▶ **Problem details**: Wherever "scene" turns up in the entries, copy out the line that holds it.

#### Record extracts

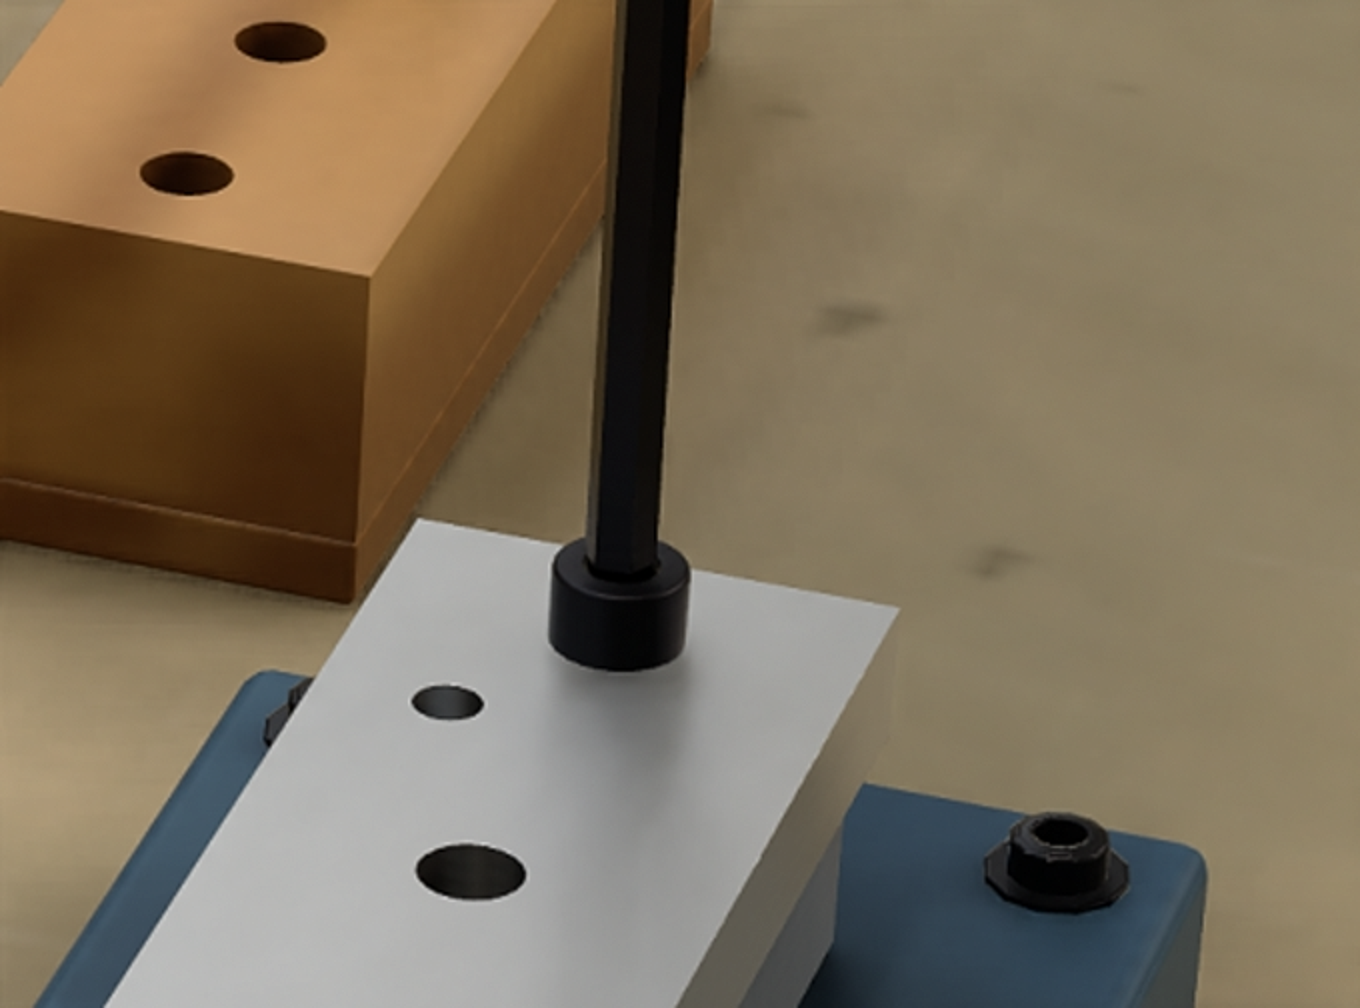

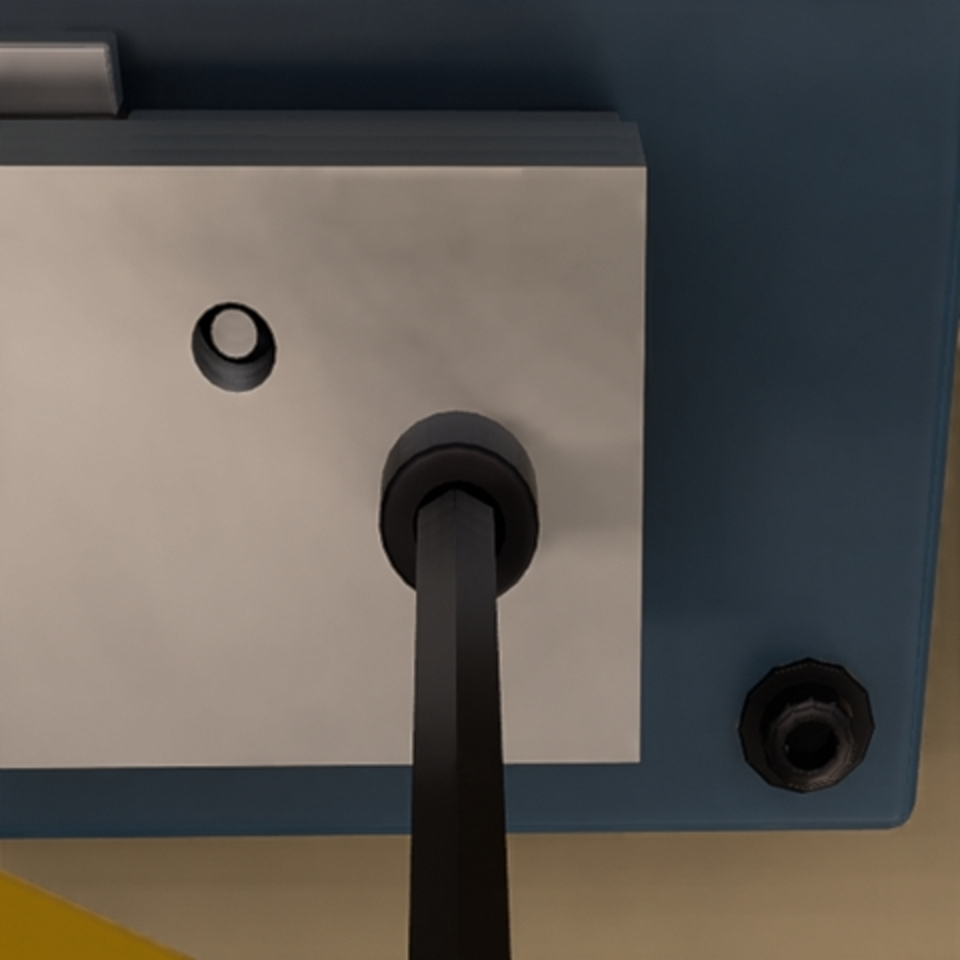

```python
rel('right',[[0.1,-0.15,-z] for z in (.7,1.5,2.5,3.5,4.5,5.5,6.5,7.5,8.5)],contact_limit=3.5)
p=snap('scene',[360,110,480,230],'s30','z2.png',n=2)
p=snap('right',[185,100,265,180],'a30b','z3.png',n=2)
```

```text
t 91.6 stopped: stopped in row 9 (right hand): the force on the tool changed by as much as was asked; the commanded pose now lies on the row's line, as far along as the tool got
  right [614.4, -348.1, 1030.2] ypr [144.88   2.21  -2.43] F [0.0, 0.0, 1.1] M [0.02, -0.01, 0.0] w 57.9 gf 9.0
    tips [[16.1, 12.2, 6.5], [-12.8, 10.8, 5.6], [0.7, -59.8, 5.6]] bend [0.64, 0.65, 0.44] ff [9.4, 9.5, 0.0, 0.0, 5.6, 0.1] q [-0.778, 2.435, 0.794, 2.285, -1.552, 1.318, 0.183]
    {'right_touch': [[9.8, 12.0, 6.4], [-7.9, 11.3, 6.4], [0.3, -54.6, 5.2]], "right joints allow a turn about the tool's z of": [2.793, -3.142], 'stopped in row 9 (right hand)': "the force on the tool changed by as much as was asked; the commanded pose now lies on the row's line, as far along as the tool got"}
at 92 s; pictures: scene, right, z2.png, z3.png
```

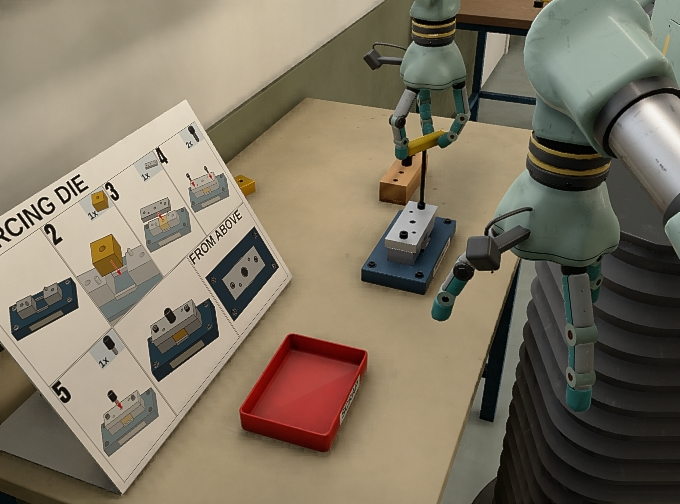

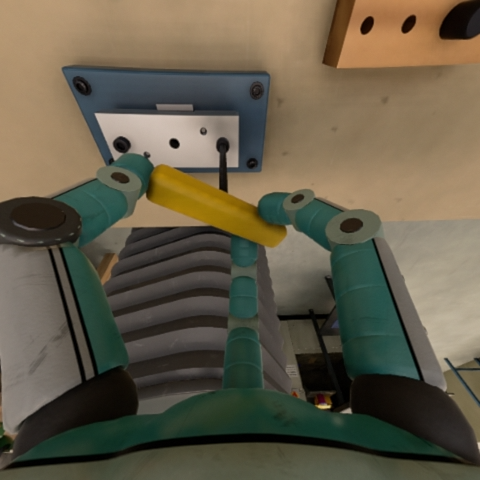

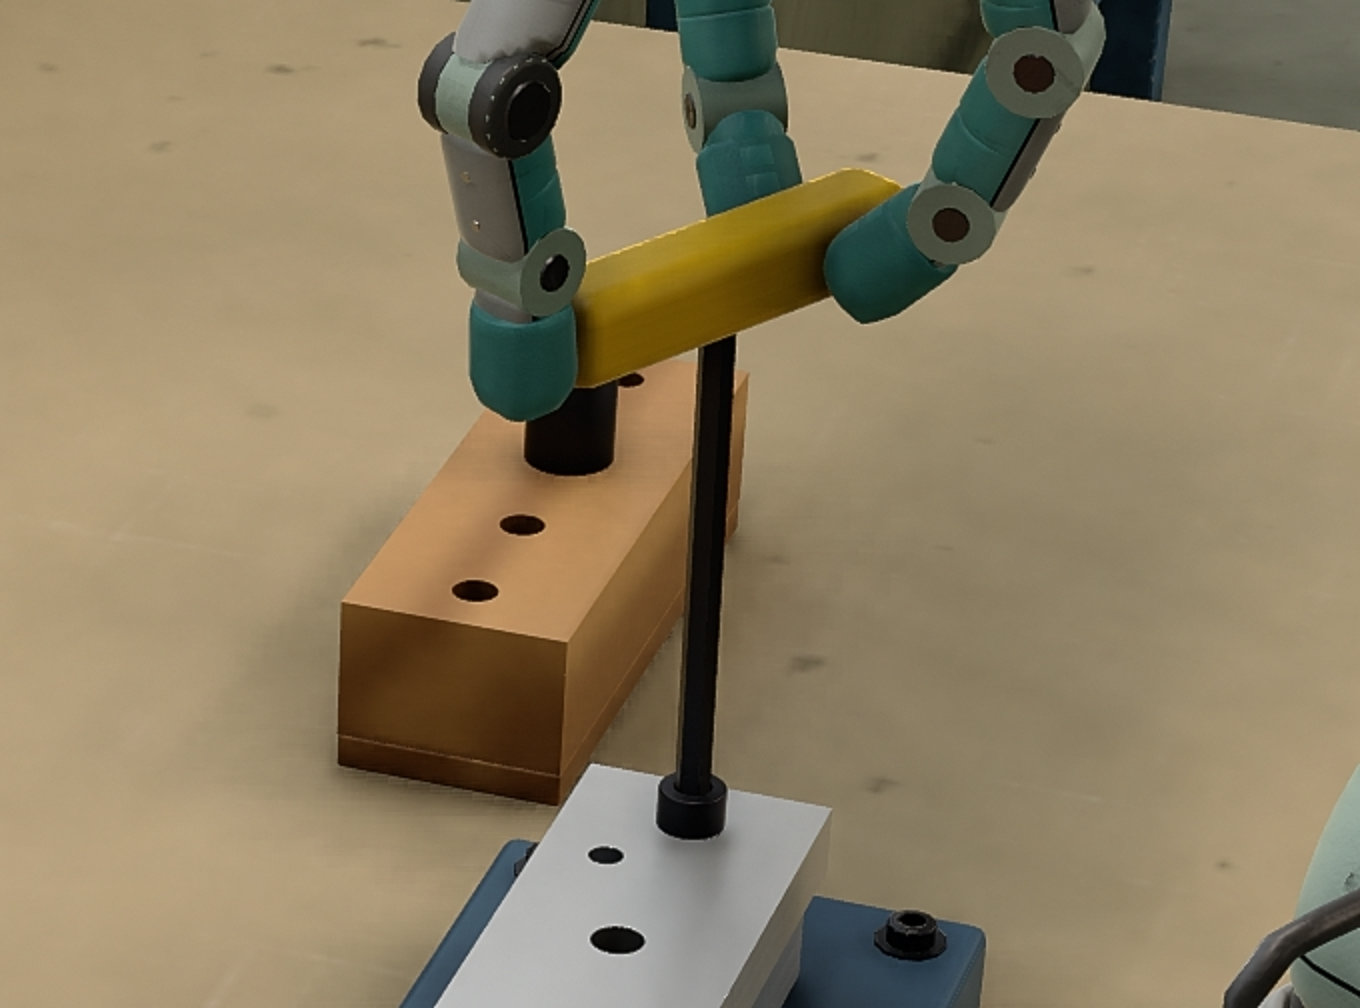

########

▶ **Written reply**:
p=snap('scene',[360,110,480,230],'s30','z2.png',n=2)
at 92 s; pictures: scene, right, z2.png, z3.png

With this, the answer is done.